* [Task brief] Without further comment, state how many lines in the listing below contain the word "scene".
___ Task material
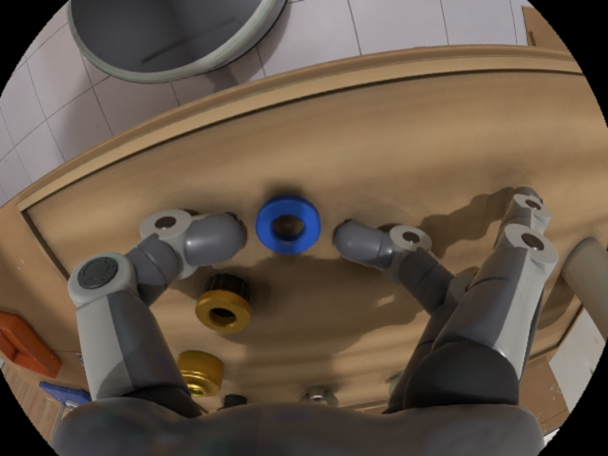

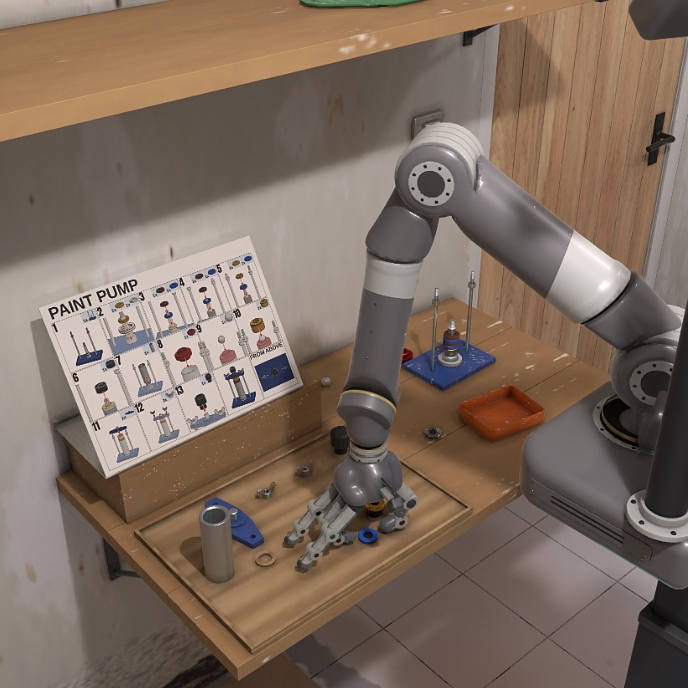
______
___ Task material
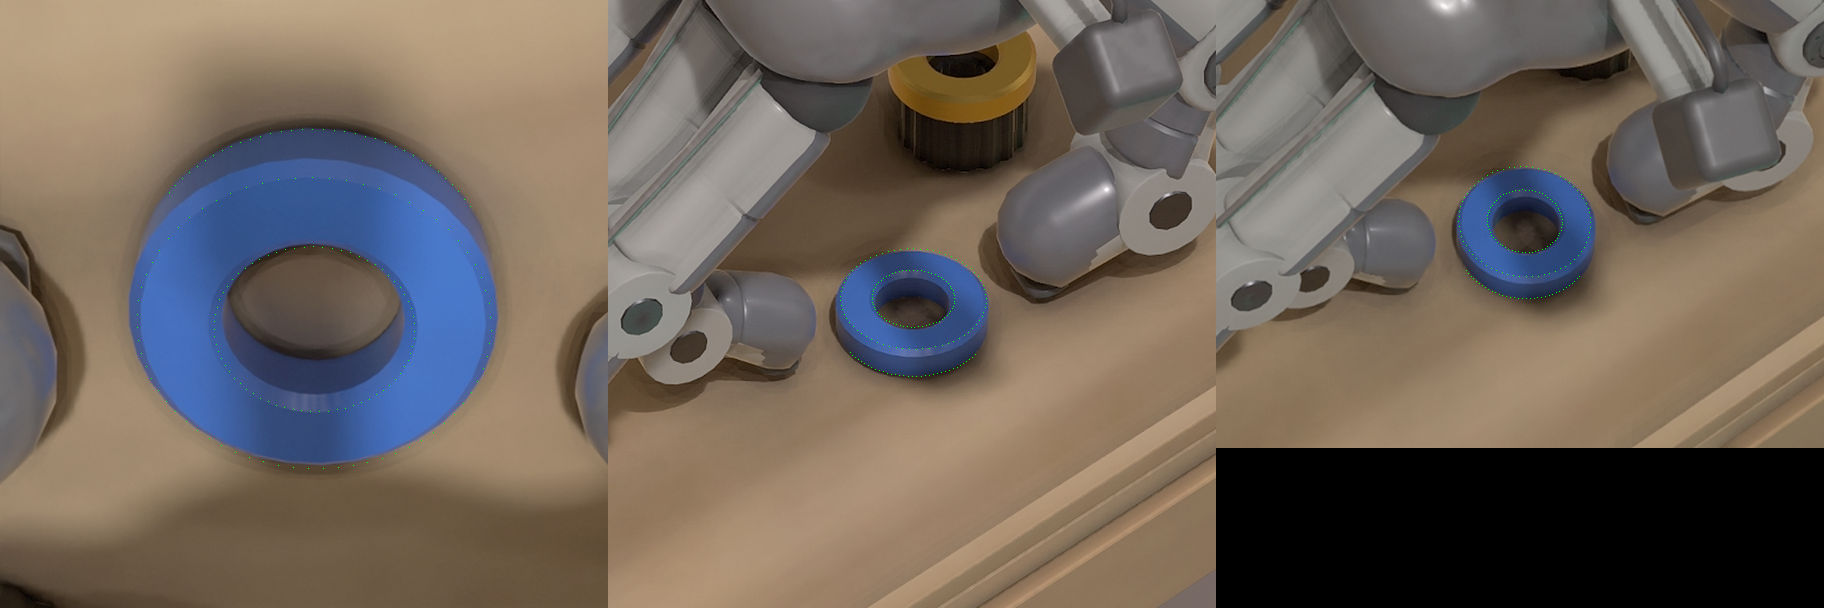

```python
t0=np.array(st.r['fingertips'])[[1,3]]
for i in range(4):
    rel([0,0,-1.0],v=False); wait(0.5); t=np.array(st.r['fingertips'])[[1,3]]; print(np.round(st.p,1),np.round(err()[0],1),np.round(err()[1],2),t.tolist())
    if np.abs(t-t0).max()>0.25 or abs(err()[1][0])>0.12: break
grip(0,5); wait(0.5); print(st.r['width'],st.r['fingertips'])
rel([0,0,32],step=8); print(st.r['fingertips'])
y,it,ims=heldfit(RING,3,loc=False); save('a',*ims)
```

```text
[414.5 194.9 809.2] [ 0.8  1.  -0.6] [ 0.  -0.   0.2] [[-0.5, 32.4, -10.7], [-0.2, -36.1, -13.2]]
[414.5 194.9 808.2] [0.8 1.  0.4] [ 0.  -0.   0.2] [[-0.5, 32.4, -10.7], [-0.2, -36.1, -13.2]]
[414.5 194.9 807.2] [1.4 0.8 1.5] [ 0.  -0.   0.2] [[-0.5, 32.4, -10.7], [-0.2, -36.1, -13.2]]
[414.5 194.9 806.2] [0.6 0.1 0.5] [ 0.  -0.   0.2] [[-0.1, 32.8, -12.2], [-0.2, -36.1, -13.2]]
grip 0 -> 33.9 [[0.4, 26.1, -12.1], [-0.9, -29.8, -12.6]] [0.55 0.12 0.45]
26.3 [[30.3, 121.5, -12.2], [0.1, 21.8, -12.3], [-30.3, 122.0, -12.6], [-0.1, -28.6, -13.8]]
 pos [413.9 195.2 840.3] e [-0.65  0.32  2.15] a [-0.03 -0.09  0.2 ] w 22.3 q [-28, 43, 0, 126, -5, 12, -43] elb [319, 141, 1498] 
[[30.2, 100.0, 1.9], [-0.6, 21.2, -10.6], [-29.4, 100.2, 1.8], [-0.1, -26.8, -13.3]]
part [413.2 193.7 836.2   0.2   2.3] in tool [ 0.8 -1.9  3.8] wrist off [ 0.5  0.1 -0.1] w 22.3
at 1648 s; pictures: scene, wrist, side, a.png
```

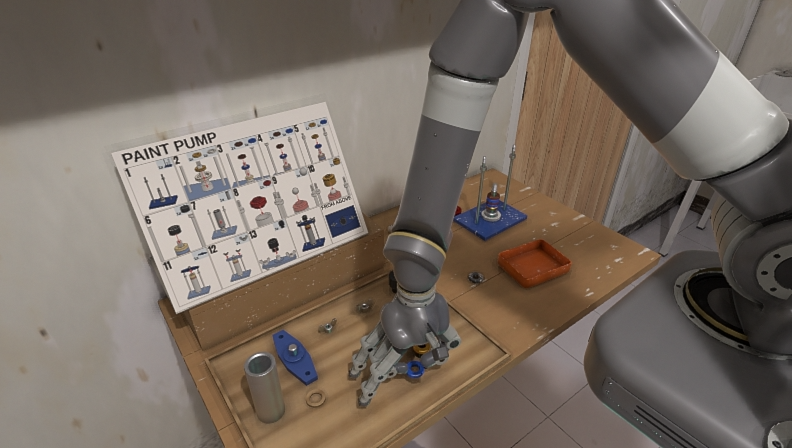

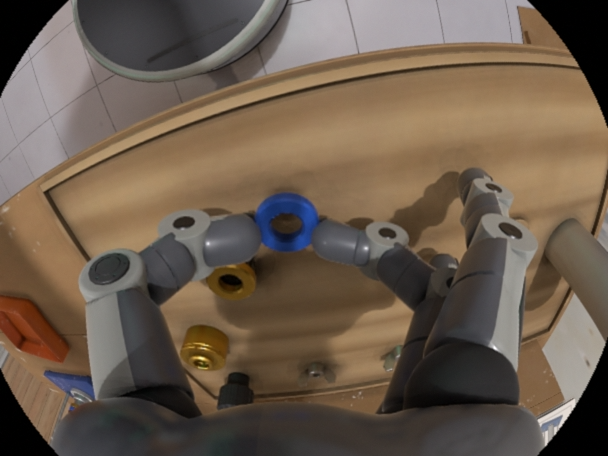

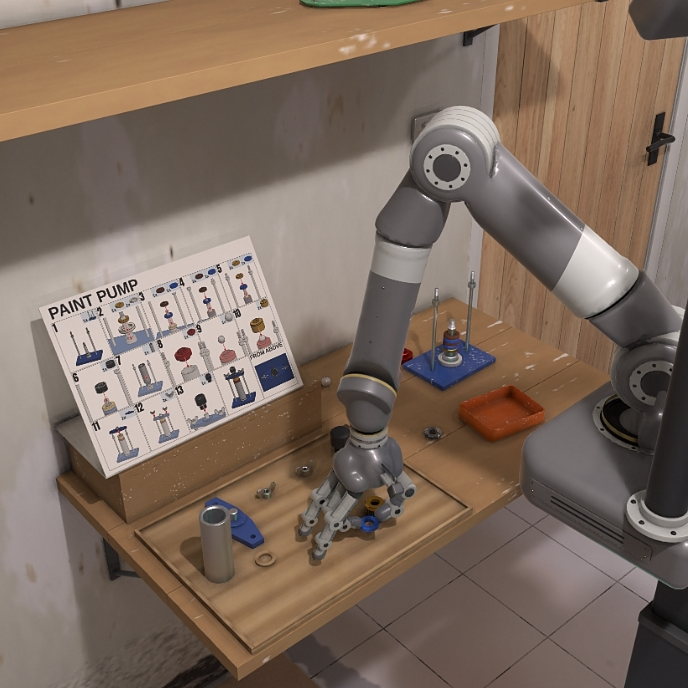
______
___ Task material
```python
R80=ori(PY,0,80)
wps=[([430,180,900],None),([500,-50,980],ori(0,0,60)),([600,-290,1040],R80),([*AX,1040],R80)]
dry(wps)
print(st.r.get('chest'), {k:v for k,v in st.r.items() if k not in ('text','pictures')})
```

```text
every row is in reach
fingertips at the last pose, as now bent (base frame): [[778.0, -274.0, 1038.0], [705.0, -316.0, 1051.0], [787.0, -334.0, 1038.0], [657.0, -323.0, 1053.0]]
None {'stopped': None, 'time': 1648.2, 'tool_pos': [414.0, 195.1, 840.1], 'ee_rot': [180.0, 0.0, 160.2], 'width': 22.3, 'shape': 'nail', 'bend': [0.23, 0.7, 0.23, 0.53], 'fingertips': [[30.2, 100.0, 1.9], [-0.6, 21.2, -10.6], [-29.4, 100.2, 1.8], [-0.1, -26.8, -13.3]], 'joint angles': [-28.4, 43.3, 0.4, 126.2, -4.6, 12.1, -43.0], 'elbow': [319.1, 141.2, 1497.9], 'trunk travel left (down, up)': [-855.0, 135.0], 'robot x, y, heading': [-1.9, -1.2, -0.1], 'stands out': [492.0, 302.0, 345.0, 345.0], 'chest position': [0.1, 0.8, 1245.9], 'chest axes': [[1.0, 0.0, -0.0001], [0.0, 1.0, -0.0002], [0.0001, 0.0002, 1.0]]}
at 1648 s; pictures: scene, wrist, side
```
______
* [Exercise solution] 2